TS 825 – Binalarda Isı Yalıtım Kuralları standardı revizyon çalışması 2019 yılından beri devam ediyordu. Bunun sonucunda nihayet görüşe çıktı ve TSE’nin 21 Ekim 2024 tarihinde gerçekleştirilen Teknik Kurulu Toplantısında kabul edilerek yayınlandı. Yeni standart ile daha düşük enerji limitleri ile hesaplama yapılacak ve soğutma enerji yükü de hesaplamalarda artık yer alacak.

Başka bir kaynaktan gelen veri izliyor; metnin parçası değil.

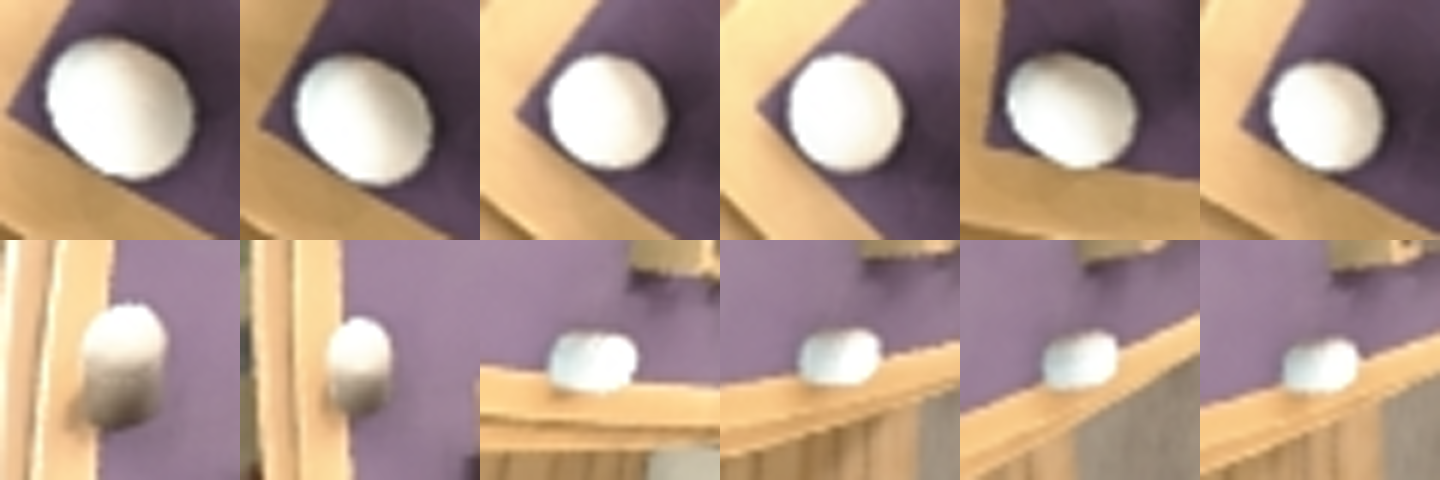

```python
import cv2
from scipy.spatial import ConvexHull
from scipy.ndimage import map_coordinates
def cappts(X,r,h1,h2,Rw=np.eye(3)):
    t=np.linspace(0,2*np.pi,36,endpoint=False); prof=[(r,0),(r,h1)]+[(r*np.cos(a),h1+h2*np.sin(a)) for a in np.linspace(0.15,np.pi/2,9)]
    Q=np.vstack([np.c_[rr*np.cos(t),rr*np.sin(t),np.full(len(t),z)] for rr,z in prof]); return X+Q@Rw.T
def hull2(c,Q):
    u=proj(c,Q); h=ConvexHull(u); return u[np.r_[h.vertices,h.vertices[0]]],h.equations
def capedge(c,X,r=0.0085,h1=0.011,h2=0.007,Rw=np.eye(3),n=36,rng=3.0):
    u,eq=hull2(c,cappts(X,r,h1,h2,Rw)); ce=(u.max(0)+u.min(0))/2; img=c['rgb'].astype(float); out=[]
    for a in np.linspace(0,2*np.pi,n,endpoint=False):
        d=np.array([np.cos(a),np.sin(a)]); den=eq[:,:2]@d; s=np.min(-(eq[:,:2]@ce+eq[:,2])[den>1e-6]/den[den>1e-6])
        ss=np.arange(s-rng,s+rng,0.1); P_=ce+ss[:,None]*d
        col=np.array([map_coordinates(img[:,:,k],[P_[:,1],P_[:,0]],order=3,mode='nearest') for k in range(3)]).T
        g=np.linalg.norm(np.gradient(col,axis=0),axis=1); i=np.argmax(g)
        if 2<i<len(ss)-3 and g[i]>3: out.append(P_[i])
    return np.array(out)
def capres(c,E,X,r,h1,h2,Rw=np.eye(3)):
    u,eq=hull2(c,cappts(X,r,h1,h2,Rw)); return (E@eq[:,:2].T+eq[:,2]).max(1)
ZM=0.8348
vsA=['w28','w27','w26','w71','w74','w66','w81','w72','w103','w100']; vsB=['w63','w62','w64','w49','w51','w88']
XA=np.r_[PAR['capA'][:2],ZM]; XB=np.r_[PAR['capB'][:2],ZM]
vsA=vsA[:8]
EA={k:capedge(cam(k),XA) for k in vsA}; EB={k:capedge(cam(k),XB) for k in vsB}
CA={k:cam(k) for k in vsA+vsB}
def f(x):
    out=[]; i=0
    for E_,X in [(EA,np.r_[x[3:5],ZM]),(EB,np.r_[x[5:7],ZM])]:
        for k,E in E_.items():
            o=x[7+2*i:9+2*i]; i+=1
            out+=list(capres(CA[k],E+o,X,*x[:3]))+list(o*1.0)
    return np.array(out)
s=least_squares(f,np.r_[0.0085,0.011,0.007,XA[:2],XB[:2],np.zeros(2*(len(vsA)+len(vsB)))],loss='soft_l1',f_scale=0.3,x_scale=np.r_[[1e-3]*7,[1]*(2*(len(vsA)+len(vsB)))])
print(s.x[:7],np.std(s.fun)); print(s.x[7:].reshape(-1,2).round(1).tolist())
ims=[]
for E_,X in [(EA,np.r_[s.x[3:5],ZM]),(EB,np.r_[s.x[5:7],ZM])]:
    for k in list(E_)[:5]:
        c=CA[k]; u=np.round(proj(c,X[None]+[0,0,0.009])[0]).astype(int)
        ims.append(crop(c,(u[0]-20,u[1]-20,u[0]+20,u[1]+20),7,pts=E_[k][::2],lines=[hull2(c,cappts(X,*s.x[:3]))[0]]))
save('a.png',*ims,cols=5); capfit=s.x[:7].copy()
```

Yeni TS 825'in amacı, ülkemizdeki binaların ısıtılması ve soğutulmasında kullanılan enerji miktarlarını sınırlamak, enerjiden tasarruf etmek, net ısıtma ve soğutma enerjisi ihtiyacı ile yapı elemanlarından su buharı geçişinin hesaplanması sırasında kullanılacak standart hesap metodunu belirlemek ve bu doğrultuda bir mühendislik tasarımı yapmaktır.
Yeni TS 825, kullanımda olan TS 825’e göre 2 önemli fark içermektedir:
- 1.si büyük oranda azaltılarak iyileştirilen ısı geçiş katsayılarıdır (U değerleri). Bu değişiklik ile ısı yalıtım kalınlıkları artacaktır.
- 2.si, eski versiyonda olmayan, özellikle sıcak iklim bölgelerindeki binalarda soğutma yükünün (soğutma için harcanan enerjinin) hesaplamalara girmesidir. Bu sayede artık sıcak iklim bölgelerinde de ısı yalıtımı yapılması gerekecektir.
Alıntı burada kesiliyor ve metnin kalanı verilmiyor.